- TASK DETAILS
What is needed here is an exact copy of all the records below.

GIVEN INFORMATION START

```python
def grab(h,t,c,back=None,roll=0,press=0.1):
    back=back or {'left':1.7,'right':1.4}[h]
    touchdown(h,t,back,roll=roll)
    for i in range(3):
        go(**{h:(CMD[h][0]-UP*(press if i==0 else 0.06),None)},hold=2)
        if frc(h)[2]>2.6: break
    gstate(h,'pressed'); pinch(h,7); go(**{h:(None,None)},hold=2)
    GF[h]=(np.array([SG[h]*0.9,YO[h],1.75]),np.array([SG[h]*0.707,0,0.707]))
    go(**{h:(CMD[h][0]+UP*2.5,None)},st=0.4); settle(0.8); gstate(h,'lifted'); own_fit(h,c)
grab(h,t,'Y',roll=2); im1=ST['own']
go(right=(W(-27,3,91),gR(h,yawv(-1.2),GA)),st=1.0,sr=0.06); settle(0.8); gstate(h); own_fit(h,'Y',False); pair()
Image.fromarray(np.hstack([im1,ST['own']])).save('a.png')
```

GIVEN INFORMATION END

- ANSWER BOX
```python
def grab(h,t,c,back=None,roll=0,press=0.1):
    back=back or {'left':1.7,'right':1.4}[h]
    touchdown(h,t,back,roll=roll)
    for i in range(3):
        go(**{h:(CMD[h][0]-UP*(press if i==0 else 0.06),None)},hold=2)
        if frc(h)[2]>2.6: break
    gstate(h,'pressed'); pinch(h,7); go(**{h:(None,None)},hold=2)
    GF[h]=(np.array([SG[h]*0.9,YO[h],1.75]),np.array([SG[h]*0.707,0,0.707]))
    go(**{h:(CMD[h][0]+UP*2.5,None)},st=0.4); settle(0.8); gstate(h,'lifted'); own_fit(h,c)
grab(h,t,'Y',roll=2); im1=ST['own']
go(right=(W(-27,3,91),gR(h,yawv(-1.2),GA)),st=1.0,sr=0.06); settle(0.8); gstate(h); own_fit(h,'Y',False); pair()
Image.fromarray(np.hstack([im1,ST['own']])).save('a.png')
```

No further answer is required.